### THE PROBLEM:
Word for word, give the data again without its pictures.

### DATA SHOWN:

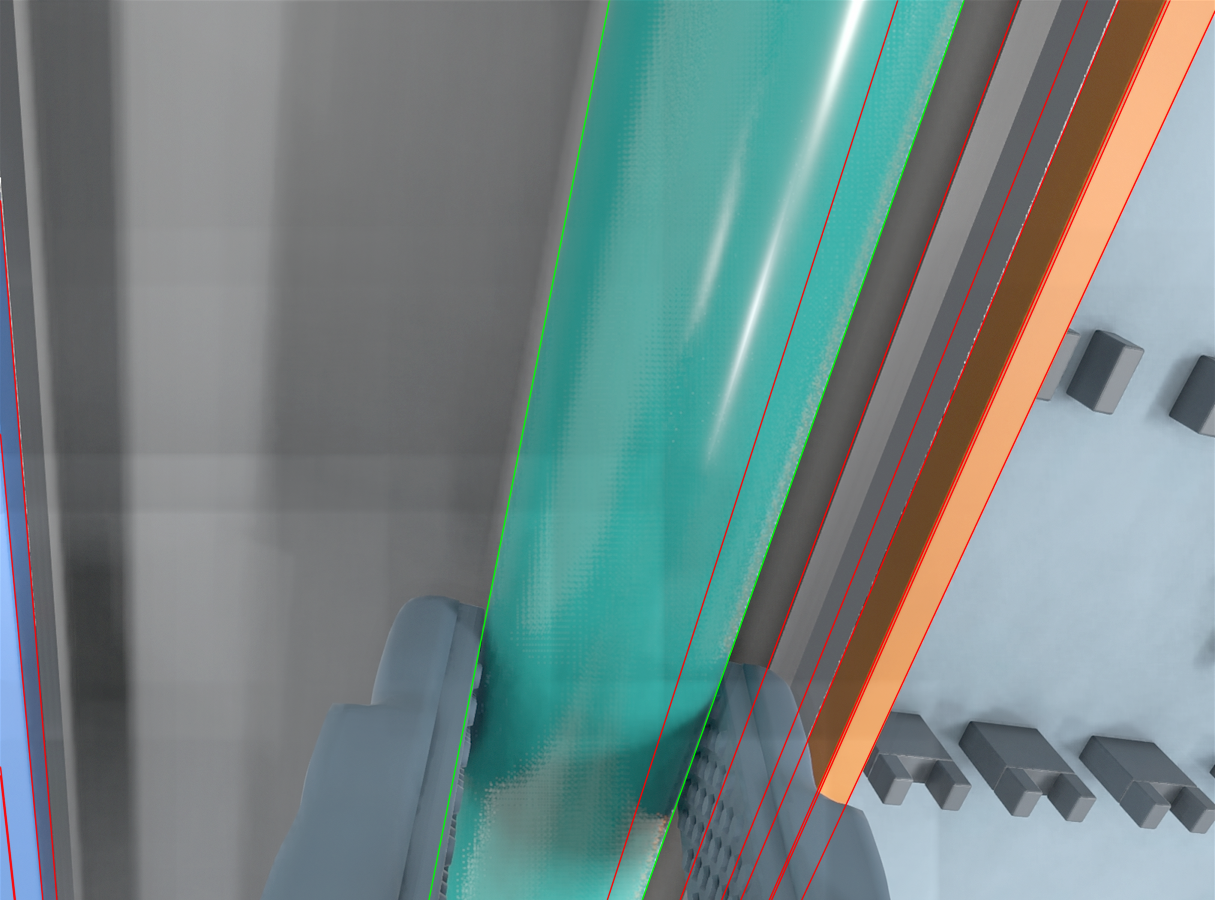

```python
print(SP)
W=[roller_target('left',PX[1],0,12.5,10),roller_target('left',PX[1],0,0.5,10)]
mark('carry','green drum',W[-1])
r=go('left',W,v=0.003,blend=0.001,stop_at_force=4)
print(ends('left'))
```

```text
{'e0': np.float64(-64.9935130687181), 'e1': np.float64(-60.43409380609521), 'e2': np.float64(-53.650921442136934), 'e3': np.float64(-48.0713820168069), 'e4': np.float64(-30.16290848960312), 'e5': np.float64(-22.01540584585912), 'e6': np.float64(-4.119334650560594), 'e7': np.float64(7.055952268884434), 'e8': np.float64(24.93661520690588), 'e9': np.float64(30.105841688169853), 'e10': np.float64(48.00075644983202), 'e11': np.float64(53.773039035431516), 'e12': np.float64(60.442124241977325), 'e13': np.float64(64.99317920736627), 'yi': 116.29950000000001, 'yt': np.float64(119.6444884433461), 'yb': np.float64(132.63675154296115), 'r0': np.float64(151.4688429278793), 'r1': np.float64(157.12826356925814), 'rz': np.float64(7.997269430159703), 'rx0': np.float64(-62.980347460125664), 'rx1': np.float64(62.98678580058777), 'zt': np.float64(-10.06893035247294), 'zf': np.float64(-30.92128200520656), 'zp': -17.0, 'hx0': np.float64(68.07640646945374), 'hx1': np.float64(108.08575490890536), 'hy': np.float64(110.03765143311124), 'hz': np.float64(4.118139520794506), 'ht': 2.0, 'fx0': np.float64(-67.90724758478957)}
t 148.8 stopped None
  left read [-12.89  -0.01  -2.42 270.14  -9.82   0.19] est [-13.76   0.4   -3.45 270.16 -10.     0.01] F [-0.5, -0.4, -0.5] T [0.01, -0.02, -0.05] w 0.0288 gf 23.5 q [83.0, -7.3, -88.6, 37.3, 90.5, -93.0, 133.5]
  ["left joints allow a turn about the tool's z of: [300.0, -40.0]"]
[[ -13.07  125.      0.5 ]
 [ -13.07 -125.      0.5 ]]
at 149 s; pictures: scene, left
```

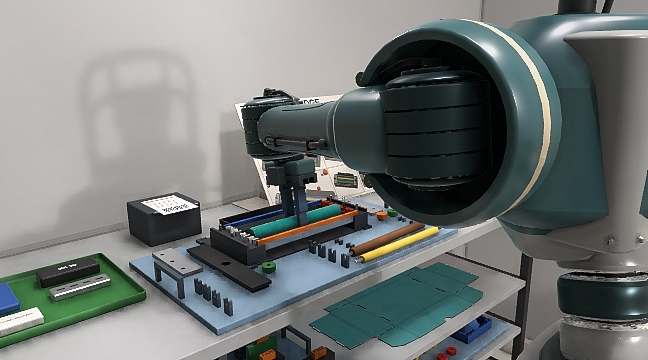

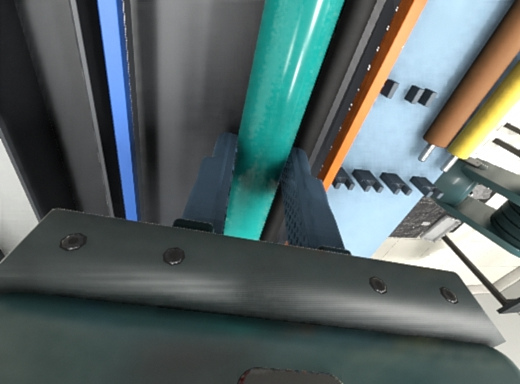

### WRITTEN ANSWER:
```python
print(SP)
W=[roller_target('left',PX[1],0,12.5,10),roller_target('left',PX[1],0,0.5,10)]
mark('carry','green drum',W[-1])
r=go('left',W,v=0.003,blend=0.001,stop_at_force=4)
print(ends('left'))
```

```text
{'e0': np.float64(-64.9935130687181), 'e1': np.float64(-60.43409380609521), 'e2': np.float64(-53.650921442136934), 'e3': np.float64(-48.0713820168069), 'e4': np.float64(-30.16290848960312), 'e5': np.float64(-22.01540584585912), 'e6': np.float64(-4.119334650560594), 'e7': np.float64(7.055952268884434), 'e8': np.float64(24.93661520690588), 'e9': np.float64(30.105841688169853), 'e10': np.float64(48.00075644983202), 'e11': np.float64(53.773039035431516), 'e12': np.float64(60.442124241977325), 'e13': np.float64(64.99317920736627), 'yi': 116.29950000000001, 'yt': np.float64(119.6444884433461), 'yb': np.float64(132.63675154296115), 'r0': np.float64(151.4688429278793), 'r1': np.float64(157.12826356925814), 'rz': np.float64(7.997269430159703), 'rx0': np.float64(-62.980347460125664), 'rx1': np.float64(62.98678580058777), 'zt': np.float64(-10.06893035247294), 'zf': np.float64(-30.92128200520656), 'zp': -17.0, 'hx0': np.float64(68.07640646945374), 'hx1': np.float64(108.08575490890536), 'hy': np.float64(110.03765143311124), 'hz': np.float64(4.118139520794506), 'ht': 2.0, 'fx0': np.float64(-67.90724758478957)}
t 148.8 stopped None
  left read [-12.89  -0.01  -2.42 270.14  -9.82   0.19] est [-13.76   0.4   -3.45 270.16 -10.     0.01] F [-0.5, -0.4, -0.5] T [0.01, -0.02, -0.05] w 0.0288 gf 23.5 q [83.0, -7.3, -88.6, 37.3, 90.5, -93.0, 133.5]
  ["left joints allow a turn about the tool's z of: [300.0, -40.0]"]
[[ -13.07  125.      0.5 ]
 [ -13.07 -125.      0.5 ]]
at 149 s; pictures: scene, left
```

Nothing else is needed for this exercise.